This resolution process helps engage the City Council for several reasons. It affords council members the chance to talk about the budget in their native language — programs, projects and community-level outcomes — rather than the foreign language of appropriations and interfund transfers. It connects the budget to other strategic goals, an especially enticing opportunity given the recent adoption of “We Will Chicago,” the city’s first comprehensive strategic plan in decades. The resolution debate is also a key point of access for community groups to offer input on the budget. And perhaps most important, when it comes time to vote, it broadens the focus from “Does the Mayor’s budget reflect my ward’s priorities?” to “Does the Mayor’s budget reflect our shared priorities?” Continued progress on pensions, debt, infrastructure maintenance, and other citywide financial challenges will require that type of council discipline and focus.

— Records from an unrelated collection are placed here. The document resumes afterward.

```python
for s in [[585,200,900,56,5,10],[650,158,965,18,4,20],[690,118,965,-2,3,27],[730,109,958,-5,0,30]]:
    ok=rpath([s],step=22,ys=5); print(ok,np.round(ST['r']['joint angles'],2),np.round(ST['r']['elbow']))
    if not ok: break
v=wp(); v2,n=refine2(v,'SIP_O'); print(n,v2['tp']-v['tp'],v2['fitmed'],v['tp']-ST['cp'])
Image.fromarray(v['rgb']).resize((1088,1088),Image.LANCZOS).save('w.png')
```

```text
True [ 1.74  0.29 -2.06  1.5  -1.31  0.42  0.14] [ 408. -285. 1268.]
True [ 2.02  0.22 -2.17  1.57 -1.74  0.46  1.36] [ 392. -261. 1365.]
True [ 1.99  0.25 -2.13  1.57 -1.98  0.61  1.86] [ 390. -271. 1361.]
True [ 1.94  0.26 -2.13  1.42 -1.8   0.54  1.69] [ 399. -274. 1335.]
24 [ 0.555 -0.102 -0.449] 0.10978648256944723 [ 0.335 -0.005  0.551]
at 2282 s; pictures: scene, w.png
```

A third essential ingredient is choice. Chicago’s next few budgets are more likely to include painful cuts than popular investments. Aldermen have strong incentives to stand back and let the mayor own those politically difficult choices. At the same time, many aldermen also recognize that this cycle of disengagement and blame is not sustainable.

Here again, a strong, forward-looking City Council budget office can lead the way. One of the New York City Independent Budget Office’s signature publications is its “Budget Options” document, an analysis of 100 ideas — such as “Consolidate Building, Fire Environmental Protection, and Housing Inspections,” “Establish a Retail Storefront Vacancy Tax Surcharge,” and so forth — to reduce costs or generate new revenue. Similar documents in Portland, Ore., and Denver are also instructive. COFA can and should develop these types of off-the-shelf, tangible suggestions to frame and broaden our budget choices.

It’s time for Chicago’s City Council to finally get in the budget game. A reinvigorated COFA focused on credibility, consensus and choice is a great place to start.